Do you consider yourself the standard bearer for the new generation of guitarists? Many people view you like that.

I consider myself just another guitarist of my generation. And I consider myself an artist. That's what I do, I'm not a guy who's glued to a guitar, I like to enjoy many things and later bring it out in my guitar which is the medium that best serves me to express myself but... you know... I try to offer art, not just guitar.

Filtered through your guitar.

Of course. I want to make mine all that which moves me. That's very common in artists and I'm a little mystical about art, maybe you shouldn't be that way, but I am. It's how I am at this point in my life.

You haven't gone in for Buddhism or anything like that.

No, I've read a few things and I'm very interested. But just once in a while. That's how I am, I enjoy the moment. I get interested in something and then it stops being interesting. But I always try to have something which interests me. An incentive.

What are you interested in lately?

Well, in Kavafis, the poet. My record is called "Ciudad de las ideas" because of a poem of his called "El primer peldaño" (the first step). He is the poet who has hurt me the most and cured me the most. It's incredible how this poet can help people's souls.

Do you like poetry?

I'm interested in everything. But I don't have time to read everything I want, just like I don't have time to listen to everything that I want, nor see all the movies I want to see. Nor even to play the guitar as much as I'd like.

So that's the mystical part, but playing, composing, is a question of work.

It's work. But I give great importance to mystical things, when it comes to perceiving art. I'm not into bullfighting, but I go to watch some bullfighters for the art of it. My grandfather used to take me to the bullfights, but I would get bored because I didn't understand it very well... but there are artists in bullfighting that are enough to get you hooked forever. And there are flamencos who cause people to come from other countries because they have been moved by them. It's not that they say "I'm going to go because I saw flamenco". No, they've heard some artist who has changed their lives. That's what art is.

Who got you hooked on flamenco?

Paco de Lucía, when I was three years old. It's his fault I play the guitar (laughter). If you don't like my playing, you can blame Paco (more laugher).

I remember that line, "me gusta fumar la yerba, la hierbabuena" (I like to smoke grass, mintgrass). Was there any where you wrote that?

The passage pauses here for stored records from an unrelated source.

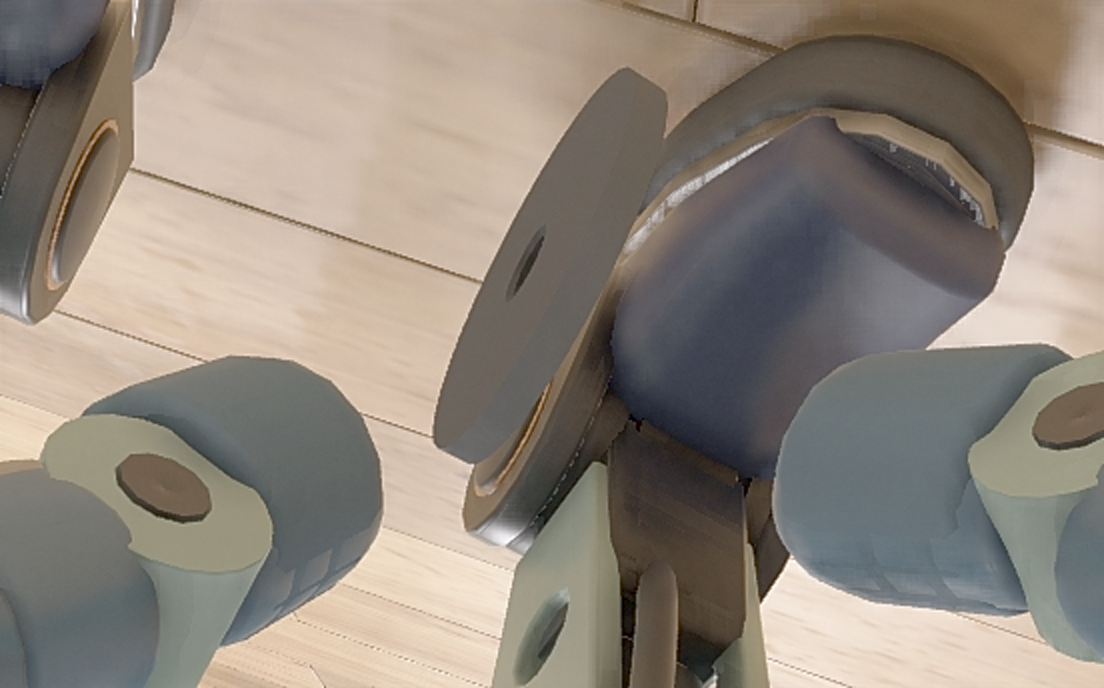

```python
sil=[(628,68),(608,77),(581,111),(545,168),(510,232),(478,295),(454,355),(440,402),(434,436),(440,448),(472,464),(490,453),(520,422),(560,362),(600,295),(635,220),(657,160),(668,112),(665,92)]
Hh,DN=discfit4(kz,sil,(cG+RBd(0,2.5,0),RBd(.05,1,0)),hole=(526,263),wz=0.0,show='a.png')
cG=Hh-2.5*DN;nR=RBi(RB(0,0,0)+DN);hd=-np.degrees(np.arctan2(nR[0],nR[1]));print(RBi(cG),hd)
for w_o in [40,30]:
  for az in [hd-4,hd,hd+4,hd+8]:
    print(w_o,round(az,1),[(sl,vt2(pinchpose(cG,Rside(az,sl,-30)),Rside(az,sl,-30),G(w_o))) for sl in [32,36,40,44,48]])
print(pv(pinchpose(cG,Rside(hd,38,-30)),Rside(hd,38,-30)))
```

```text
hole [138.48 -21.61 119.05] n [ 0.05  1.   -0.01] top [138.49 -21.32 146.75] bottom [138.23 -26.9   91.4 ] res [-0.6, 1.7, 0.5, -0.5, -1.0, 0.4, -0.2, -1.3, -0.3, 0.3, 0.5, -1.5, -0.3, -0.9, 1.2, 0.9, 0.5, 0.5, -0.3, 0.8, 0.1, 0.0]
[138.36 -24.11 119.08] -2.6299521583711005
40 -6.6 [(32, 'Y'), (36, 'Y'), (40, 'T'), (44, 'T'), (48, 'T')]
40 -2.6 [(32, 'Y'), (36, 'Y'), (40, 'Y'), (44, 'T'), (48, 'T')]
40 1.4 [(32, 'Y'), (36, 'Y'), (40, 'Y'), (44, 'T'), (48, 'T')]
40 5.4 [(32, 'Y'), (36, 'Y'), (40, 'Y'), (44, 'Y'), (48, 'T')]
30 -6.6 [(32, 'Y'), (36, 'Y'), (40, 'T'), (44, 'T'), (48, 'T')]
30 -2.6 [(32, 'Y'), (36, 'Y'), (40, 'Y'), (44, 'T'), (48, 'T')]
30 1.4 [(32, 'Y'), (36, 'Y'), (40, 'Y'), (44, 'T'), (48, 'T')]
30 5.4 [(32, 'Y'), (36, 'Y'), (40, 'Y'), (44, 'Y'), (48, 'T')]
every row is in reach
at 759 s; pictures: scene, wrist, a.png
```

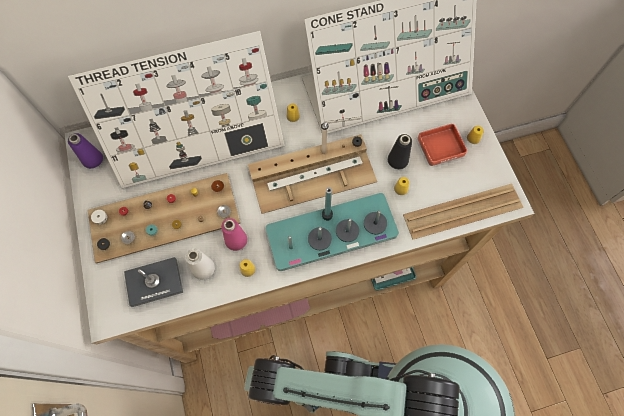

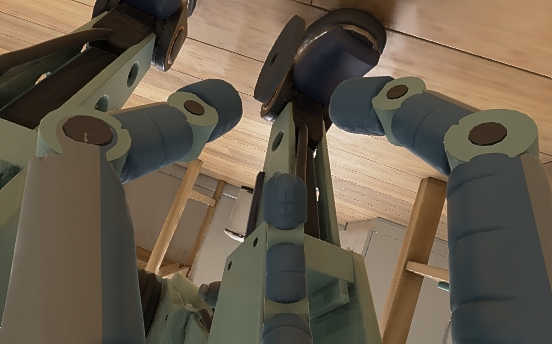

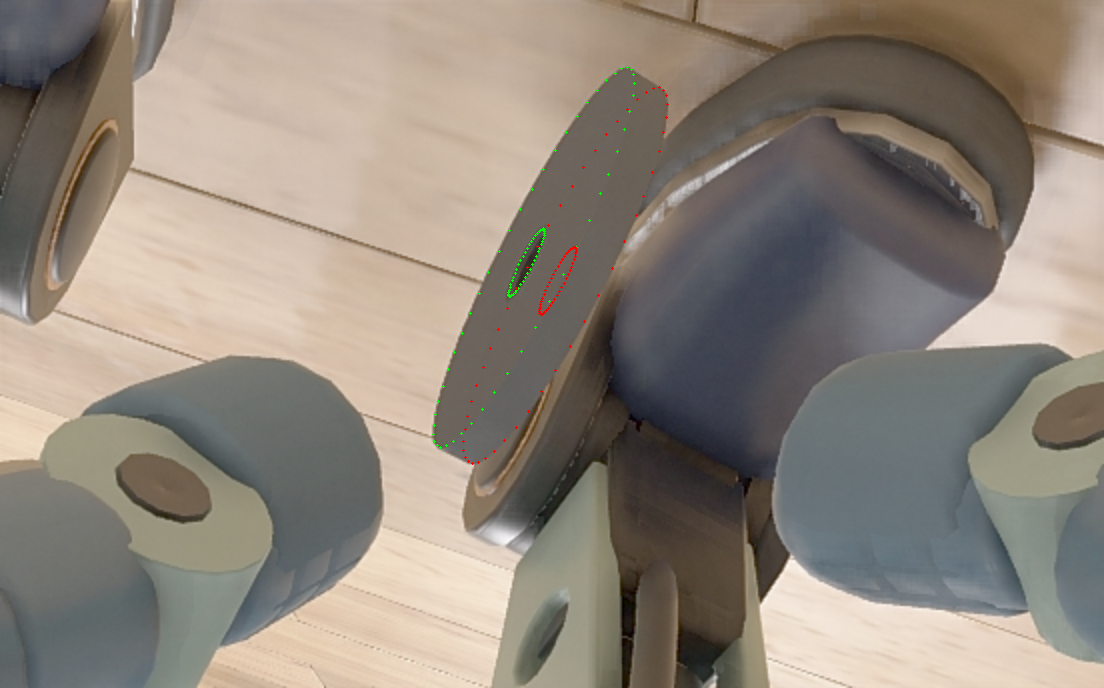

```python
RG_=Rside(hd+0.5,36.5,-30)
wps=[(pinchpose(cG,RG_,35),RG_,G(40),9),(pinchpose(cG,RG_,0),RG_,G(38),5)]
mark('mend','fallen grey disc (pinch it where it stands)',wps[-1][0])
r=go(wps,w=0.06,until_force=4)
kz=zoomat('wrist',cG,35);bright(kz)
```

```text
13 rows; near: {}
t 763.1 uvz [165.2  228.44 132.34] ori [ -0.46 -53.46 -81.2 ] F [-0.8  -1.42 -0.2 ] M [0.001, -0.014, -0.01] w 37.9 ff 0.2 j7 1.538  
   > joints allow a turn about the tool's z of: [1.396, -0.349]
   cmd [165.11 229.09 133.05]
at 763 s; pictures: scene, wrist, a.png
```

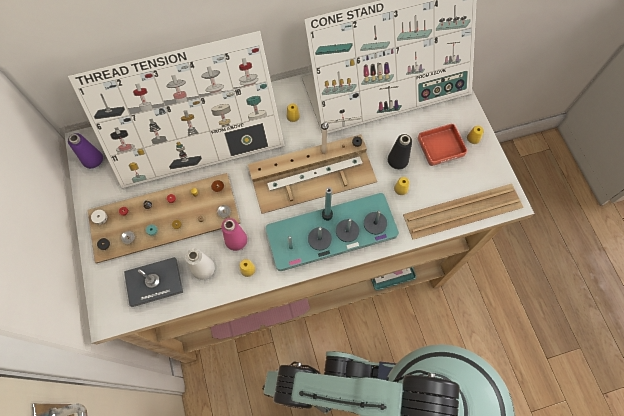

That was in Córdoba. I said, "I like to savor things", I don't say (laughter) "smoke". You said it, not me. I don't smoke any more. Ten years ago I smoked, but I smoked three packs of cigarrettes, blonde, anything, Fortuna, Chester, Lucky, Marlboro, like a chimney.

Was it an easy birth, this last record?

Well, it was a little difficult. But I think it takes more work to get down into a mine and not see the sun. Or climb up on a scaffold. The thing I value is the final result, doing something all mine and giving it to people who like music.

You don't give it to them, you charge them.

(Laughter) Well of course we charge. Just like they charge me to put the tiles in the bathroom!


Javier Primo
From the flamenco magazine "alma100". January, 2001.